By David McElroy · May 30, 2013

FrazzledThere’s a building not far from my house that takes me back to December of 2004 each time I drive past. It’s not a good memory, but rather one that still gives me shivers eight and a half years later.

It’s the memory of a night I suddenly couldn’t remember what I was doing and freaked out as I tried to do my job.

We were close to finishing the first day of shooting for my short film, “We’re the Government — and You’re Not.” Even though I didn’t really know what I was doing, I was the writer and director, and I was sharing the producer duties. I honestly didn’t know until that day just how little I knew.

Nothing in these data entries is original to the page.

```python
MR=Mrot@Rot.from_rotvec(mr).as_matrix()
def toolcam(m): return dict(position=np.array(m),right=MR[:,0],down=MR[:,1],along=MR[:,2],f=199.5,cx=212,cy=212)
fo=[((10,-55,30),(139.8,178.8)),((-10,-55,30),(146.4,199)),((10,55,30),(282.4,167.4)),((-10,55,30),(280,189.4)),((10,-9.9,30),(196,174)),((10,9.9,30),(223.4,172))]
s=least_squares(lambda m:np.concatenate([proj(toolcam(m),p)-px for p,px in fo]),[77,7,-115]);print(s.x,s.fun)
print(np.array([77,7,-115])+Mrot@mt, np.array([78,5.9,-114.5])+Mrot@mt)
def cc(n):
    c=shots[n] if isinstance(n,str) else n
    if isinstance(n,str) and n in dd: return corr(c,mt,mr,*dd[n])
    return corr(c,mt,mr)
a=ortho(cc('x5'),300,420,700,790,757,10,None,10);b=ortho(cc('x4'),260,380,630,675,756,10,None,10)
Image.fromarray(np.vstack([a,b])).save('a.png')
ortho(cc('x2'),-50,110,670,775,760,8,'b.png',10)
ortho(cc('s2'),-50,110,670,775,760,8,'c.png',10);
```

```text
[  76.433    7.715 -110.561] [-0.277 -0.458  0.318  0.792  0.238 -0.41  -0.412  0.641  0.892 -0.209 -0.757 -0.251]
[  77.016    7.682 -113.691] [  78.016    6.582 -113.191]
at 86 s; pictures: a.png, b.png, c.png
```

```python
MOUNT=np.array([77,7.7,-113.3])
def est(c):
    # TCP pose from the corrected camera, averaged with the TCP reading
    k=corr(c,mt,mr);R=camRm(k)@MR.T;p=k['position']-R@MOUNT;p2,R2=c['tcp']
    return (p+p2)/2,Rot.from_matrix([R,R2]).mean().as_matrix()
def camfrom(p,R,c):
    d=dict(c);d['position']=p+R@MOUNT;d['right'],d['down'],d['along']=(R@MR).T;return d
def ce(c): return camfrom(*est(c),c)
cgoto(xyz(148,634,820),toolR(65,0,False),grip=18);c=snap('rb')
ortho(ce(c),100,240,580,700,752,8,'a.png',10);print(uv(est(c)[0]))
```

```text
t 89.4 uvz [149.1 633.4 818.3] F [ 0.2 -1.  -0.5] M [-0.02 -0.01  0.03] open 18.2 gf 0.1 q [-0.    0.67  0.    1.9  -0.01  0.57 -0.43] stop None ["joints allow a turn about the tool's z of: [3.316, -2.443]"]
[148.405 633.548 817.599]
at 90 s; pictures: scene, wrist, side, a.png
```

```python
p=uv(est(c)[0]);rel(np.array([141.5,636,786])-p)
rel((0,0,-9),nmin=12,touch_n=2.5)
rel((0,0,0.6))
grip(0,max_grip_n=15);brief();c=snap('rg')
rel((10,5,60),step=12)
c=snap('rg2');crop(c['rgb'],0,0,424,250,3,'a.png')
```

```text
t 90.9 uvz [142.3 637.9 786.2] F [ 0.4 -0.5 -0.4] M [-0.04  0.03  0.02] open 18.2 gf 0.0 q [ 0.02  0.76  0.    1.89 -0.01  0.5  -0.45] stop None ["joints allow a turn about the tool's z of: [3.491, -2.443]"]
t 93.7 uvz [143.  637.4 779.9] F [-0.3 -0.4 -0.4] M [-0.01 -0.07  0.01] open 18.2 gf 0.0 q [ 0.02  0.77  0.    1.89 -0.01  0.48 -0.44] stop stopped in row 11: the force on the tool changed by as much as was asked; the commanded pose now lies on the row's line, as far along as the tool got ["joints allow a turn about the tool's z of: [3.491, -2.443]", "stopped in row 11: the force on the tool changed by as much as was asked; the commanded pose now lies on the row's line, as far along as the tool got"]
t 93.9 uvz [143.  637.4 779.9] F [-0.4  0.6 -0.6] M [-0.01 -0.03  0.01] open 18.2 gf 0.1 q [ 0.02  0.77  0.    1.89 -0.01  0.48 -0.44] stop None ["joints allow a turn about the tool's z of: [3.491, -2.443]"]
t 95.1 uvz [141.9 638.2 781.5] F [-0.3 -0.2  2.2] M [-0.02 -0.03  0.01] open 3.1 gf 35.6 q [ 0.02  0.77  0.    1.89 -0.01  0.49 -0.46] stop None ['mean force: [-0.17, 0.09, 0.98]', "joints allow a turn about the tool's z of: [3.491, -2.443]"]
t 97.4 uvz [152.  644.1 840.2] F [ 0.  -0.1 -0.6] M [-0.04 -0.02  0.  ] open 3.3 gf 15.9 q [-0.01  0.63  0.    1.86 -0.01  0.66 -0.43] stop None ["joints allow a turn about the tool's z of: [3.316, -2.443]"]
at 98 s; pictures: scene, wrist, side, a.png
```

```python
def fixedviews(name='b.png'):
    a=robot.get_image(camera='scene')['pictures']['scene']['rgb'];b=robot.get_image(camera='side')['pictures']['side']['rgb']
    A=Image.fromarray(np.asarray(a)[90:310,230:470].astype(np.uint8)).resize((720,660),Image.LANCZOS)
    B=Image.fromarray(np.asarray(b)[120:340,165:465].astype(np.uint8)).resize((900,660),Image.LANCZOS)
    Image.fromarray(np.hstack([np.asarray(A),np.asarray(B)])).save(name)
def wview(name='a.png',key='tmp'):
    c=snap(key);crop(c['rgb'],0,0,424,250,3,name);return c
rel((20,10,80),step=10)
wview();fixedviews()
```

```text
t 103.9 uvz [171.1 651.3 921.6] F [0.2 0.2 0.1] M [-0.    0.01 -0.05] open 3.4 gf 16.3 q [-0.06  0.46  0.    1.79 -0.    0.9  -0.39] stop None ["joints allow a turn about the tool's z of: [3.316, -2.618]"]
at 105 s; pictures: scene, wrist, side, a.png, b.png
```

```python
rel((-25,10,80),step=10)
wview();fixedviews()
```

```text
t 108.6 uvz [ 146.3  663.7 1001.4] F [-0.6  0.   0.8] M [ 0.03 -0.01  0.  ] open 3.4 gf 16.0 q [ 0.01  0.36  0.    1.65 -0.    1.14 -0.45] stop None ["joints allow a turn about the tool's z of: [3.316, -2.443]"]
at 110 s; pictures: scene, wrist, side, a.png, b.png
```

Even though the day had been a blur, things had generally gone well except for my car having a flat tire at the next-to-last shooting location of the day. (I rode around on the little “doughnut spare” all weekend because I didn’t have time to fix the tire.) I was waiting for one last prop to come in the mail. It was days late, but we thought it would be there. I ran to my house and it wasn’t there — and it was time to shoot the scene. I didn’t have a back-up plan.

The prop was an old-fashioned hand-crank calculator. It was to be used with glee by the IRS agent in the audit scene. In my mind, it was a key to the scene, because I knew exactly what it was supposed to look like. But it hadn’t arrived. I had somehow mismanaged the process of getting it there — and having a back-up solution — so I started panicking. After quickly driving to a couple of other places in a fruitless attempt to find some other prop, I drove back to the location where we were shooting the IRS scene — the building I mentioned at the beginning.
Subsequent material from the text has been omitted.